Tenants get a fresh acc-* realm and a fresh idc-* realm at account provisioning time. The realms are isolated — a user in one acc-* realm cannot sign in to another.

Validating JWTs your service receives

FlexGalaxy.AI’s platform convention is that every service accepts tokens from any of the four realm types. A service that rejects a valid token because it came from an idc-* realm rather than flexgalaxy breaks the cross-realm composition the platform depends on.

Concretely, your JWT validator must:

  1. Extract the iss claim from the token header / payload.

  2. Verify the issuer URL is one of: https://auth.flexgalaxy.ai/auth/realms/{master,flexgalaxy} or https://auth.flexgalaxy.ai/auth/realms/acc-* or https://auth.flexgalaxy.ai/auth/realms/idc-*. Reject any other issuer.

  3. Fetch the realm’s JWKS from <issuer>/protocol/openid-connect/certs. Cache the keys (DotID rotates them on a schedule; respect Cache-Control headers).

  4. Verify the signature against the JWKS, matching on the token’s kid header.

  5. Verify the standard claims: exp (not expired), nbf (if present, not before), iat (sanity-check against clock skew), aud (matches your service’s audience identifier).

  6. Verify any service-specific claims your authorization logic depends on (e.g. realm_access.roles, groups).

DotID’s own services (authorization, audit) use a MultiRealmJwtDecoder that implements exactly this pattern. Two acceptable approaches exist:

  • Open acceptance — accept any realm whose JWKS endpoint resolves and serves valid keys. Used by DotID Authorization, DotID Audit, and TrustMint.

  • Explicit allowlistSet.of("flexgalaxy", "master") plus a prefix match for acc-* / idc-*. Used by Bazaar and OTA. Slightly more secure (rejects rogue realms even if they reach the auth server) at the cost of a config update when a new realm category is added.

Pick one approach per service and document it.

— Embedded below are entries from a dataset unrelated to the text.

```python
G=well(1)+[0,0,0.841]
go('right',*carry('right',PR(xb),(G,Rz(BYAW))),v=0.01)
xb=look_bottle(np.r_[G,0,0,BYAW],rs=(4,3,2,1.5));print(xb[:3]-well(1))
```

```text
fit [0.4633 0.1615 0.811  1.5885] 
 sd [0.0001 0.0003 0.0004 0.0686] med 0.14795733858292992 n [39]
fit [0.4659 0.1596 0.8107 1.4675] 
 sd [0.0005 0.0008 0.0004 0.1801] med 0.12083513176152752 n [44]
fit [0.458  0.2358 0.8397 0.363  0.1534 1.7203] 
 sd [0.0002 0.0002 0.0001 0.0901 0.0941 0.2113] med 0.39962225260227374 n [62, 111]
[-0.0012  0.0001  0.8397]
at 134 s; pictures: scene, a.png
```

Mixing the two within one service leads to subtle authorization gaps.

AuthorizeRequest / AuthorizeResponse shape

Calling the DotID Policy Decision Point (PDP) from your service uses a fixed request/response contract — see ADR-0018 for the full specification.

Minimal request:

{
  "principal": {
    "account_id": "acc-029cea77800e",
    "user_id": "u-12345",
    "user_type": "iam",
    "ic_session": false,
    "ps_id": null
  },
  "action": "licensing:Device:Read",
  "resource": "frn:acc-029cea77800e:licensing:device/dev-12345",
  "context": {
    "source_ip": "203.0.113.42",
    "request_time": "2026-05-25T11:00:00Z"
  }
}

Minimal response:

{
  "decision": "ALLOW",
  "reason": null,
  "matched_statement": "AllowDeviceRead",
  "evaluation_time_ms": 2
}

The decision is always ALLOW or DENY. The reason is null on allow and a stable machine-readable code on deny; matched_statement is the matching policy statement Sid, or null when no statement matched. DotID serializes Java record fields with snake_case JSON names.

Common errors

Status

Meaning

What to check

401 Unauthorized

No bearer token, or the token signature did not validate.

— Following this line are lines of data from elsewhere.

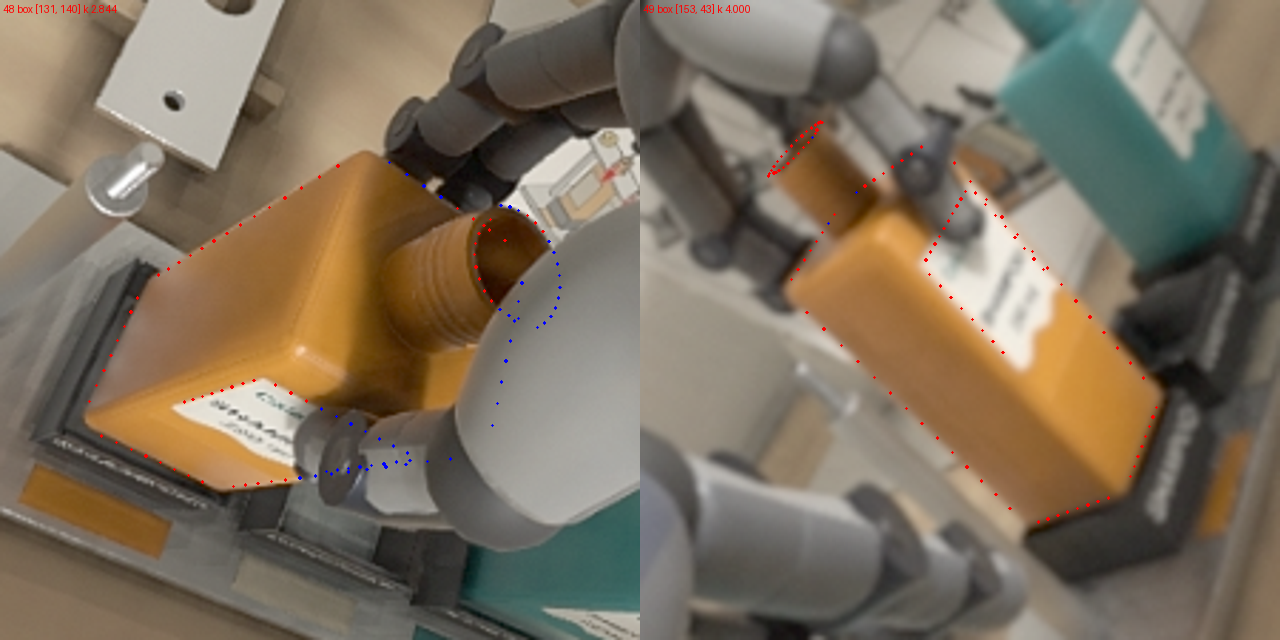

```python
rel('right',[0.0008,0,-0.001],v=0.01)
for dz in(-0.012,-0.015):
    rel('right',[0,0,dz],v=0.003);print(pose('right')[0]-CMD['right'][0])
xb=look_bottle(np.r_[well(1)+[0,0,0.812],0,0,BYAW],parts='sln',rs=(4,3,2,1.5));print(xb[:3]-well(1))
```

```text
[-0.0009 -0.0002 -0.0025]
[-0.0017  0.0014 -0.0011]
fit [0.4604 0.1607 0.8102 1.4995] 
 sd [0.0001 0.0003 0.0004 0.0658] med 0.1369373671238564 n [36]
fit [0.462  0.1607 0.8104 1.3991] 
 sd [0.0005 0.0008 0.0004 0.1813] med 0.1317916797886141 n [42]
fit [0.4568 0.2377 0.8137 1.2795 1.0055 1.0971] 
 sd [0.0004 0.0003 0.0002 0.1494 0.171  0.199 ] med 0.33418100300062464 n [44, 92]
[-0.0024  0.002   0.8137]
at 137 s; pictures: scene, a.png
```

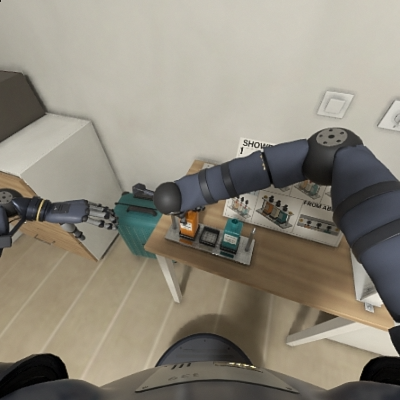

Verify Authorization: Bearer <token> is present and the token’s iss/kid resolved to a valid JWKS key.

403 Forbidden

The token was valid but the PDP returned DENY.

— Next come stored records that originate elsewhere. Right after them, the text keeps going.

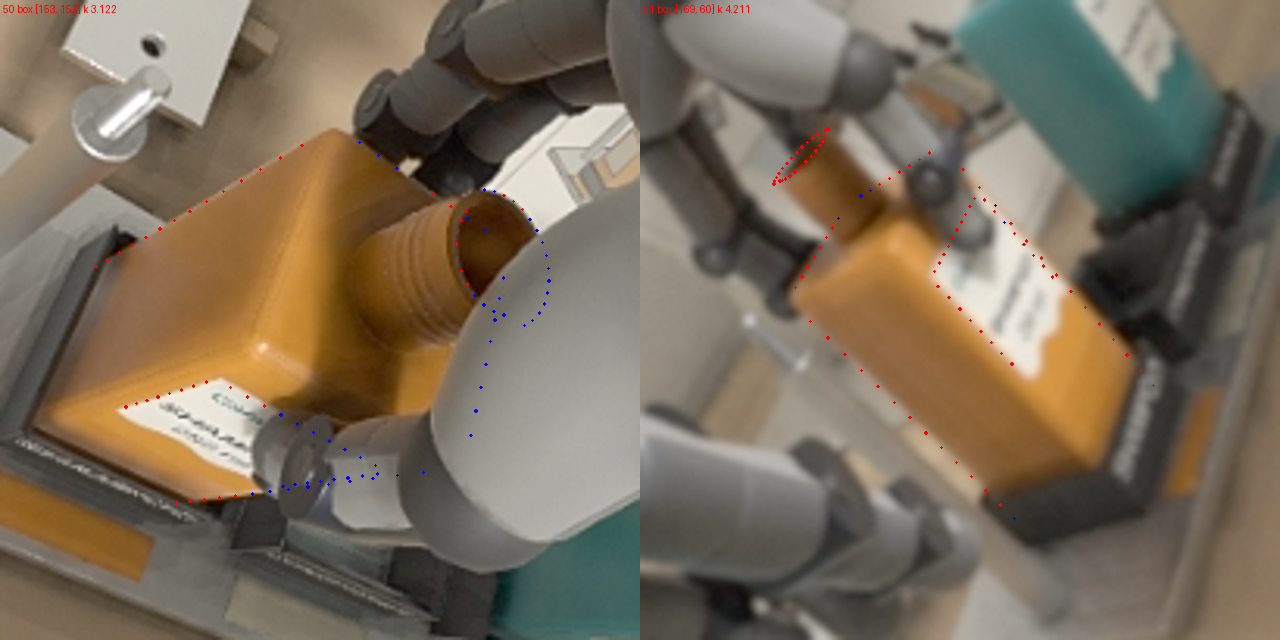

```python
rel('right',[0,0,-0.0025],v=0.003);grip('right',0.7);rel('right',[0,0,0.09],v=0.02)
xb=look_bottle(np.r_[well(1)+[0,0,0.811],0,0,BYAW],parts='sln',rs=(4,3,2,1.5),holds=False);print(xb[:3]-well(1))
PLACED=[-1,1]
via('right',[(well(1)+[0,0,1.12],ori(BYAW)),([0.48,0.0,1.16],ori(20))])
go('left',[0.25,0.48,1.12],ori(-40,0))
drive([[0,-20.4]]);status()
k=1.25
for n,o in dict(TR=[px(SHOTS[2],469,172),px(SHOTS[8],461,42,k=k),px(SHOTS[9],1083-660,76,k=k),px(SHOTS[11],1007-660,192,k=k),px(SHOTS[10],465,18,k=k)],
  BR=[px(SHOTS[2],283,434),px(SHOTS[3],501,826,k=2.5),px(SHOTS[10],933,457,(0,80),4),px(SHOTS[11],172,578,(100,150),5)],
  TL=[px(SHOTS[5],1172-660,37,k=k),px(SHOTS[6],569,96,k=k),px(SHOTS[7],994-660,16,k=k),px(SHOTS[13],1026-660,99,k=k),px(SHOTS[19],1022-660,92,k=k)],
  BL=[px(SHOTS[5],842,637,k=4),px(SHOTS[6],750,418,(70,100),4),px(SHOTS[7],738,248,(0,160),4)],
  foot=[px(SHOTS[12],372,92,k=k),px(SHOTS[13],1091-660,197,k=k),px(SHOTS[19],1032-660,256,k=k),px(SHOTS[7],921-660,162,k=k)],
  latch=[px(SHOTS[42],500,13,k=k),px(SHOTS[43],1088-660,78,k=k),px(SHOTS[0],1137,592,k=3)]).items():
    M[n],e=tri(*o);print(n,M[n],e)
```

Inspect the response body — it includes the reason and (if available) matched_statement to trace the deny.

400 Bad Request (PDP)

Invalid principal object, action, or resource FRN.

See FRN format for the canonical resource syntax and parsers.

400 Bad Request (DotID API)

API versioning mismatch — the request was sent to a deprecated path.

All current APIs live under /v1/; older paths return 400.